Listen, how about if you take him for a walk
while I go in and take a shower? Then you can leave him in the
courtyard while you tell me what the hell this is all about."

"Well, uh . . ."

"What?" She was almost inconceivably tired,
it was ninety in the shade, her hands were still shaking, and she was
getting madder by the minute.

"He just pooped in the kitchen."

She brushed a handful of sticky curls back from her
face and started silently counting, but she only made it to three. If
she ever got this mad on the job, she hated to think what could
happen.

"You take that creature out of here, and by the
time I get out of the shower he better be Rin Tin Tin and you better
have my kitchen clean."

"Okay, okay. I just have to get his leash."
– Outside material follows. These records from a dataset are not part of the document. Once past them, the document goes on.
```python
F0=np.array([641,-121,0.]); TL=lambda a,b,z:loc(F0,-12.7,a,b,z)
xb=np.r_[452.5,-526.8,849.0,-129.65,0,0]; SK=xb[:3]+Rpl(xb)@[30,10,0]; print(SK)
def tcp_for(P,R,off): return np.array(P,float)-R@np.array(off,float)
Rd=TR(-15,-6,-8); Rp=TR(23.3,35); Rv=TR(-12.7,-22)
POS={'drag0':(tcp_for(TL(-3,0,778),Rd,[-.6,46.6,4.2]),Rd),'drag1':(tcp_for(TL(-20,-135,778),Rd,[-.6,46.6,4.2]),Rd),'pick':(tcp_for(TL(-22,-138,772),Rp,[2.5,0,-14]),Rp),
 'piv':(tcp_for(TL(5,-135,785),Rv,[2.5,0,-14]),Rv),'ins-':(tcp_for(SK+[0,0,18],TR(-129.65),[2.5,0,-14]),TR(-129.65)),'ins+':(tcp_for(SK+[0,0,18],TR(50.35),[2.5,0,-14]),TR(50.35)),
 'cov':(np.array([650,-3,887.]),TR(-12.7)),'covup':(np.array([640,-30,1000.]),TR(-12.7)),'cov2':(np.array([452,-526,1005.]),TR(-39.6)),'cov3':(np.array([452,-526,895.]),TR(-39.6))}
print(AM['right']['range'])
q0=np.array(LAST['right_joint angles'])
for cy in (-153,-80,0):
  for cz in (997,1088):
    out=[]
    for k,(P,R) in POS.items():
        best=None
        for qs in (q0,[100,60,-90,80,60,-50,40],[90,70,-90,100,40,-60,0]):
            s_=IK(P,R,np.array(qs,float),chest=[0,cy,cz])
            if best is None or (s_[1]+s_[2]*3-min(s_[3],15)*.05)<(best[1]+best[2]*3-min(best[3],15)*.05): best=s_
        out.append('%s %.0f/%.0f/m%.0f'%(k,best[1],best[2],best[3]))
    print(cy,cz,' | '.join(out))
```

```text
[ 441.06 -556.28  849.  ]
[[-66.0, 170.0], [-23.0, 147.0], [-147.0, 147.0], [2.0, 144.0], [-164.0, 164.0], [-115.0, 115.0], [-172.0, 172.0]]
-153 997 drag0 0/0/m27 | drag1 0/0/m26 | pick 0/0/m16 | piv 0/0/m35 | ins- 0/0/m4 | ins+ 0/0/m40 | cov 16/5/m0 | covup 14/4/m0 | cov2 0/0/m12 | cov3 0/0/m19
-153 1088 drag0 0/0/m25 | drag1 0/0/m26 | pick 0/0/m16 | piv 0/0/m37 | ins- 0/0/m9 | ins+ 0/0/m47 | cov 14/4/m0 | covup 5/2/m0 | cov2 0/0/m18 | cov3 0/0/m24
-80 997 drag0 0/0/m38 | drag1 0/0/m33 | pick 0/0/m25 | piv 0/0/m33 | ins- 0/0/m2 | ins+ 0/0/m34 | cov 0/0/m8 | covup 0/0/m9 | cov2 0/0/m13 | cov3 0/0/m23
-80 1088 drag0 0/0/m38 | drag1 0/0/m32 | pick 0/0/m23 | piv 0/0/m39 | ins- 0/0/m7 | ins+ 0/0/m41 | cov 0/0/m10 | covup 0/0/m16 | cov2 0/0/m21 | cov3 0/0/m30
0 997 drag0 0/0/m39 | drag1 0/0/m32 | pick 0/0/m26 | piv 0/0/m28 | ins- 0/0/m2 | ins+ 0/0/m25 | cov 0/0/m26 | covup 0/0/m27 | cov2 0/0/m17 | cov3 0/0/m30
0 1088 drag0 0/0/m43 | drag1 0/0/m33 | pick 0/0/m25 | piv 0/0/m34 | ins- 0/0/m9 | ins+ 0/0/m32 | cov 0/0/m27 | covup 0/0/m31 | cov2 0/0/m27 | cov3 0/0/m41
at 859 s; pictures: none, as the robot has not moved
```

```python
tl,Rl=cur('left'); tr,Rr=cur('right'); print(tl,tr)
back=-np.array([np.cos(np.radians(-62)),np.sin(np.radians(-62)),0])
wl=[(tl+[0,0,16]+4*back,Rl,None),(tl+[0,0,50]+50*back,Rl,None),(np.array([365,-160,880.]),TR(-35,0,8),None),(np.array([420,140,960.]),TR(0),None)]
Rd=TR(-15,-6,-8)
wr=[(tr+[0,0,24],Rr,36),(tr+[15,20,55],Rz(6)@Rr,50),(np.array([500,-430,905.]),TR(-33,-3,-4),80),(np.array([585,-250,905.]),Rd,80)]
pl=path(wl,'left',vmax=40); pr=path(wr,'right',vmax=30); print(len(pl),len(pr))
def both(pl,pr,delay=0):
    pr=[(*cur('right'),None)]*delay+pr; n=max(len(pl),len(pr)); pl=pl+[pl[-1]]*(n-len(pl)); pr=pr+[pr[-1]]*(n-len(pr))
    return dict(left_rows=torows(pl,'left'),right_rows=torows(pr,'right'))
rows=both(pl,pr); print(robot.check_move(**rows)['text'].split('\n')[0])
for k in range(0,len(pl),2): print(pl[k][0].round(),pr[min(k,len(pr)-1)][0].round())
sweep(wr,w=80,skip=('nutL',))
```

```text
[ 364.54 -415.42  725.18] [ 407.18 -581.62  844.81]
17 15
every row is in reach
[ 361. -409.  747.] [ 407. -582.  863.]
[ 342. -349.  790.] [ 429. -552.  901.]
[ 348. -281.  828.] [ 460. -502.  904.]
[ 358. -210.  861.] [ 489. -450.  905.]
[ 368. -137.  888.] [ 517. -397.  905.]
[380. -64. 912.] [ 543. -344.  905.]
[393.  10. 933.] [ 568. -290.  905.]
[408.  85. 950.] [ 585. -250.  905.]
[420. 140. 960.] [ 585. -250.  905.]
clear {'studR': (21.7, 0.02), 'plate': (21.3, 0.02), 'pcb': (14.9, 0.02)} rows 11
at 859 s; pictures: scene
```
As she wasn't about to walk by those fast—snapping
teeth, that meant she had to wait another century or two before she
could go into her own home. When she did, the smell of fresh dogshit
greeted her.

She stayed in the shower about half an hour—at any
rate, longer than she ever had, because the water was starting to go
tepid, which it never had before.

When she came out, she pulled on a light cotton robe
and lay down on the bed, feeling slightly better, especially since
she heard sounds that sounded like cleaning up down below.

In a while Steve joined her. "I'm sorry. I
didn't know you didn't like dogs."

She sat up. "I don't like dogs? Excuse
me—there's a big difference in not liking dogs and being attacked
in my own home."

"
He's for Kenny. For that little problem he
has."

She was bewildered. "What?"

"He needs a friend. So I got him one—a nice
fuzzy one."

"Wait a minute. You think you can cure Kenny of
bed-wetting by siccing Cujo on him? What do you plan to do—scare
the piss out of him?"

"
I just think having a dog will make him feel
secure."

"
Haven't you noticed that animal is vicious?"